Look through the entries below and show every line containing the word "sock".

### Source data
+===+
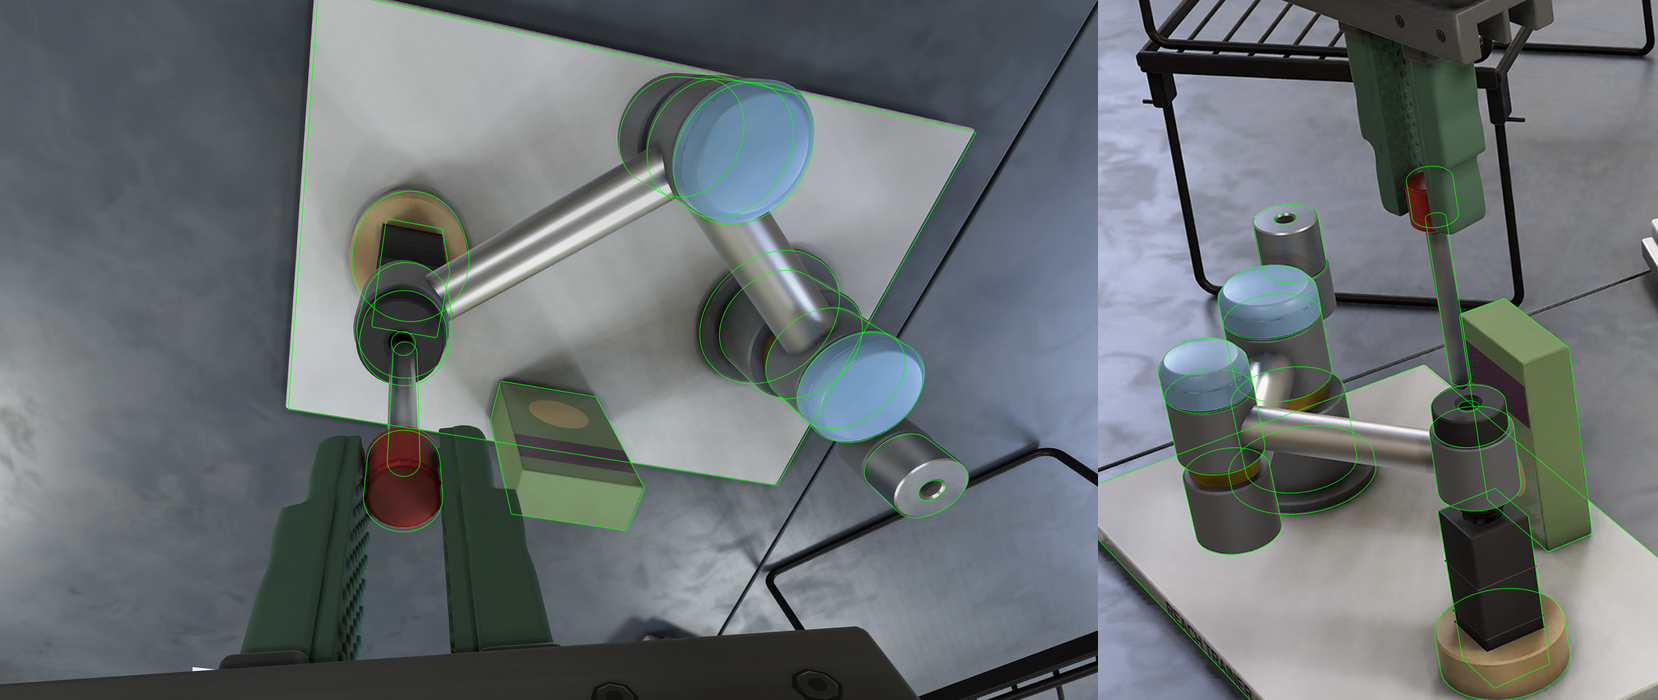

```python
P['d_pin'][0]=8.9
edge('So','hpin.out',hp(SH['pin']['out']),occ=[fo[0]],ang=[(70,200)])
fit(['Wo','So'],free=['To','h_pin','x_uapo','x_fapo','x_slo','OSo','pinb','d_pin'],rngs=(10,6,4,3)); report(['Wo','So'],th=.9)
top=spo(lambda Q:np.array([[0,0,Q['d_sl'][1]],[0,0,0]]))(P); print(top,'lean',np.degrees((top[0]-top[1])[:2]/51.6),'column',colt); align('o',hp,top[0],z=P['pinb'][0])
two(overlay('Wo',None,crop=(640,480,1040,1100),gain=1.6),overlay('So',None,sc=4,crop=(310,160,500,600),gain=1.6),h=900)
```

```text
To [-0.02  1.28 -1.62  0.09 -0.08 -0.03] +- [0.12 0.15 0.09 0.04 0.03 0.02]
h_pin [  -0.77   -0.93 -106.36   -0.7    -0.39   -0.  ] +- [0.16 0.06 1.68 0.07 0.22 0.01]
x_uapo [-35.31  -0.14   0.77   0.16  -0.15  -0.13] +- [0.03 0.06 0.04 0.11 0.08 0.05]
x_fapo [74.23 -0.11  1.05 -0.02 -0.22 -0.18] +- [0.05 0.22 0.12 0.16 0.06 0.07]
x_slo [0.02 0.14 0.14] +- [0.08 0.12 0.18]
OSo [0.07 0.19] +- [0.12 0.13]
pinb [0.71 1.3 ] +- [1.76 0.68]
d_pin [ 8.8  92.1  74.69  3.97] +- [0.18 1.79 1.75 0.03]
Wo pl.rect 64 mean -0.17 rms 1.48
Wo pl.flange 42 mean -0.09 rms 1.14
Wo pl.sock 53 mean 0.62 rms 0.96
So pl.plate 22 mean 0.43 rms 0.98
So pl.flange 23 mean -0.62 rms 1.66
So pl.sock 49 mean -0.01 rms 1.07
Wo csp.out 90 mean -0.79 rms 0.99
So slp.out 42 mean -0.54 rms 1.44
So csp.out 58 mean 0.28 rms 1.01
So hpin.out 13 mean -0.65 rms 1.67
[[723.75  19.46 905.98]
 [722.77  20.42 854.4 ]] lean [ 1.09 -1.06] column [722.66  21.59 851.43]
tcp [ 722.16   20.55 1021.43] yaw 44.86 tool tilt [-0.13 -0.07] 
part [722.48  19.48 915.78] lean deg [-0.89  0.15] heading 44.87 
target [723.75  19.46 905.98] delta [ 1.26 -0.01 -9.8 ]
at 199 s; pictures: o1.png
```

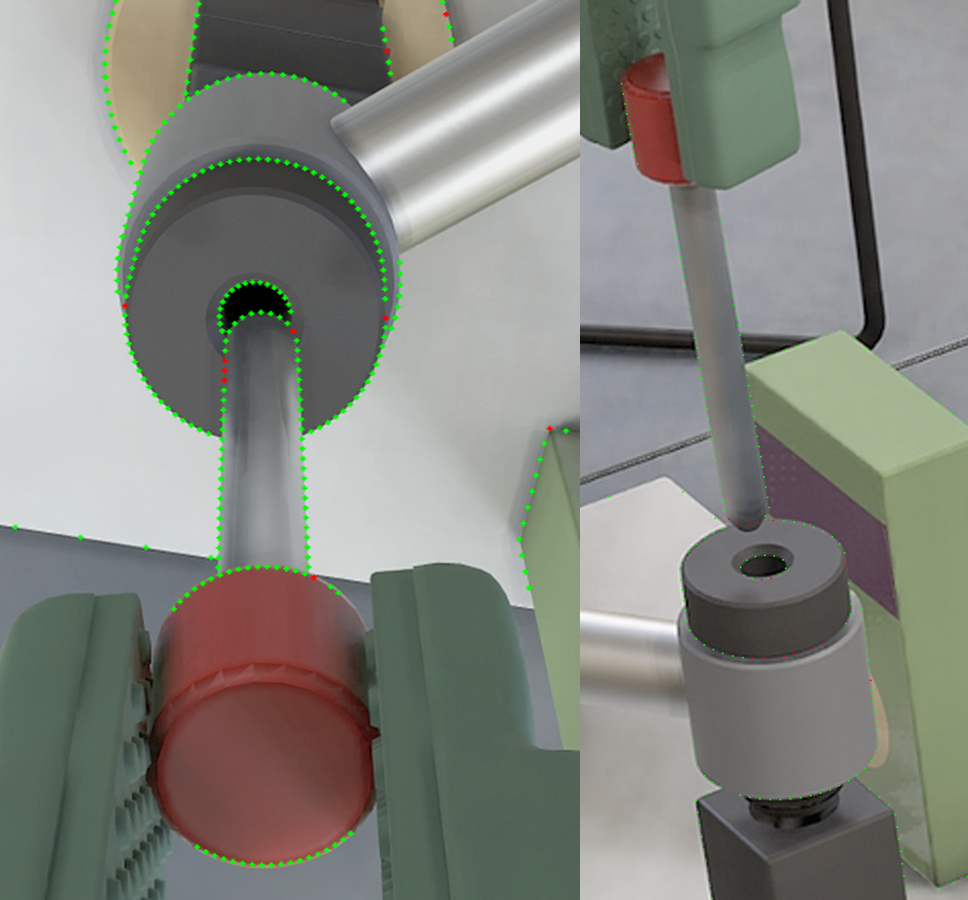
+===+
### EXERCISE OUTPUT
Wo pl.sock 53 mean 0.62 rms 0.96
So pl.sock 49 mean -0.01 rms 1.07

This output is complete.